A través de dos personas muy cercanas –el padre y la hija- Casciari dilucida cómo cambia el pensamiento entre generaciones y las diferencias abismales que existen entre ellos a pesar de los pocos años que se llevan.

“La telefonía inalámbrica —vino a decirme anoche la Nina, sin querer— nos va a entorpecer las historias que contemos de ahora en adelante. Las hará más tristes, menos sosegadas, mucho más predecibles” (...) “Y me pregunto, ¿no estará acaso ocurriendo lo mismo con la vida real, no estaremos privándonos de aventuras novelescas por culpa de la conexión permanente? ¿Alguno de nosotros, alguna vez, correrá desesperado al aeropuerto para decirle a la mujer que ama que no suba a ese avión?, que la vida es aquí y ahora”.

Lo que trata de mostrar Casciari es que las relaciones interpersonales están en conflicto. Este hombre “automático” –como lo define el argentino- resulta un ser aburrido, apático, algo que influyó en la literatura contemporánea: “Ahora el lector busca emocionarse y divertirse rápido, ya no tiene tiempo de sentarse a leer tranquilo, un sábado por la tarde”.

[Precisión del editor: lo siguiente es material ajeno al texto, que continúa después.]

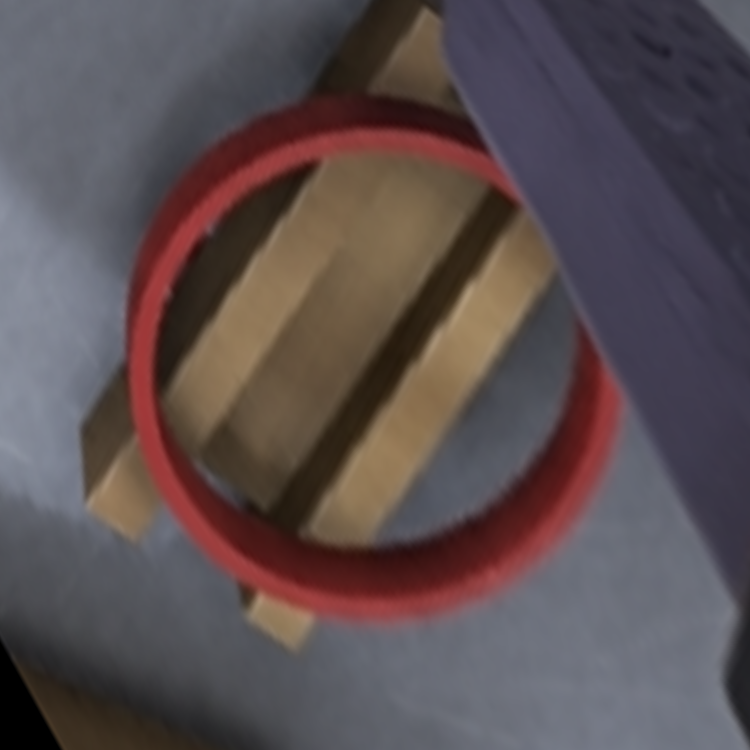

Continuando con esta idea de hombre irreflexivo, otro ejemplo se observa en la columna Mínimos avances en la cama, donde Casciari muestra como todo mejoró en este mundo, menos la cama. A través de la ironía, muestra cómo todo en la vida del hombre es automático: “…me siento satisfecho: un aparato nos alerta sobre la hora de despierta; enseguida una máquina nos prepara el café; después un vehículo nos conduce al trabajo; allí un dispositivo piensa por nosotros y nos corrige…”

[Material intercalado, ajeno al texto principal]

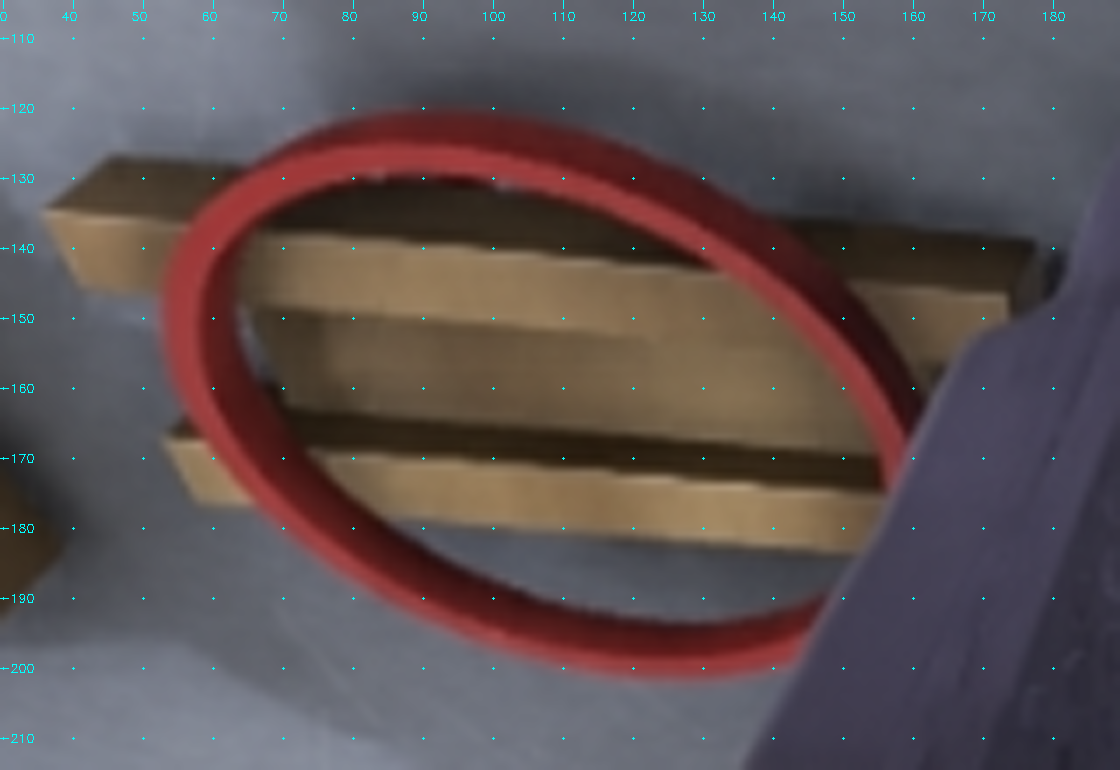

“Pero justo entonces –cuando más necesitados estamos de lo automático- sobreviene el fallo: antes de acostarnos, nosotros los hombres modernos, lo que ya hemos conseguido no realizar ni un esfuerzo físico, tenemos que hacernos la cama”

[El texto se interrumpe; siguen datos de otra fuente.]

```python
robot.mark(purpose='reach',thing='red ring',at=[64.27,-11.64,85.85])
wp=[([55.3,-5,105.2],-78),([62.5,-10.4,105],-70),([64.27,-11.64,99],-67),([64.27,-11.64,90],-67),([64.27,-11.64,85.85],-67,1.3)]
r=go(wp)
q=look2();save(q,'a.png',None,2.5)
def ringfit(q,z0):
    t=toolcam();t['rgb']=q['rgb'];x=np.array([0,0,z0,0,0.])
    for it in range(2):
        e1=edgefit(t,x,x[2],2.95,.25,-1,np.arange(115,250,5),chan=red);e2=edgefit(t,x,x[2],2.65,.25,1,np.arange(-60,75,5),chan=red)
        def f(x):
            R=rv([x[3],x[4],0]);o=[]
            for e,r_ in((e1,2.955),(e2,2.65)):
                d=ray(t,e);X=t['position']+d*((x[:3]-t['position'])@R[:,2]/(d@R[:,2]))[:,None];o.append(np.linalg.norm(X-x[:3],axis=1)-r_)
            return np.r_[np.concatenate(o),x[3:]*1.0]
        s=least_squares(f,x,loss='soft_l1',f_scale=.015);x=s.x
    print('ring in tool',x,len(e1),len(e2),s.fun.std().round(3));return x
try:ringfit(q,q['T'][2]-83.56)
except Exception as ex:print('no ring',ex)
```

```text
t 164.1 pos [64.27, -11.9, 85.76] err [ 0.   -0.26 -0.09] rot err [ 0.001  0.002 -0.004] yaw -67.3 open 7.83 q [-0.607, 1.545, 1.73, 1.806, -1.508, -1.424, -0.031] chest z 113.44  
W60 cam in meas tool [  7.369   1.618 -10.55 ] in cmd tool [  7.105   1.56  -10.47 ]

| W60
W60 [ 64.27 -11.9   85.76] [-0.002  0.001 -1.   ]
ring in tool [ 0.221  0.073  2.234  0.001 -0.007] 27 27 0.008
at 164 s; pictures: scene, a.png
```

Otra de las características de este nuevo hombre es que cambió el contacto cara a cara por la conexión vía Internet. Las llamadas, las charlas, van disminuyendo, mientras que los mensajes de texto y el “chateo” durante horas -con personas que acaban de conocer- crecen.
Así se observa en Melancolía, donde el protagonista es un acérrimo defensor de la red social Facebook. Es por esto que le  “tiemblan las manos” cuando debe enfrentar personalmente a una mujer, y no a través de la computadora. De esta manera, Casciari muestra cómo se siente una persona que solo mantiene relaciones por Internet: “Esta mujer que conocí en el metro me dice que no tiene Internet. No sé nada de ella, nunca vi fotos, no sé de qué carajo voy a hablar”.
Otra de las obsesiones de Casciari es su país, Argentina, y –sobre todo- el hecho de llevar una vida alejado de esta.  Esto se aprecia en la columna El idioma de la infancia. Allí, a partir de una pregunta “ingenua” de su hija, él debe explicar qué es la patria y qué significa ser argentino.
A través del humor y la ironía, va mostrando –sobre todo- aspectos negativos de pertenecer a ese país y llevar a cuestas esa nacionalidad: “Ser argentino, hijita, es sentarse en un pupitre y aprender a decir yo, tú, él, nosotros, vosotros, ellos, durante una década entera, y después salir a la calle y no decir Tú ni Vosotros nunca más, ni aunque te fajen”.
El dulce de leche -invento uruguayo-, también es otra de las debilidades de Casiciari, y –según él mismo explica- se debe a su nacionalidad: “¿Qué estás comiendo hija mía? –Le pregunto- ¿Por qué no le estás poniendo dulce de leche a esa banana, a ese pan con manteca, a ese pedazo de queso, a esa torta de coco, a ese yogur, a ese flancito?”.
Sin embargo, cuando en el texto de Casciari todo parece irónico y negativo, aparece la luz de esperanza -que hasta puede resultar algo extraño para el lector-: “Papi nació en un lugar maravilloso. Si escuchas en la tele otra cosa, es mentira. Papi nació en un país al que nunca le fueron bien las cosas, pero que huele a tierra mojada y en el que, mires para donde mires, siempre hay algo que es verde y alguien que es tu amigo…”. De esta manera, Casciari también muestra ese lado positivo que tanta falta hace en la literatura contemporánea y que brinda algo de optimismo al futuro.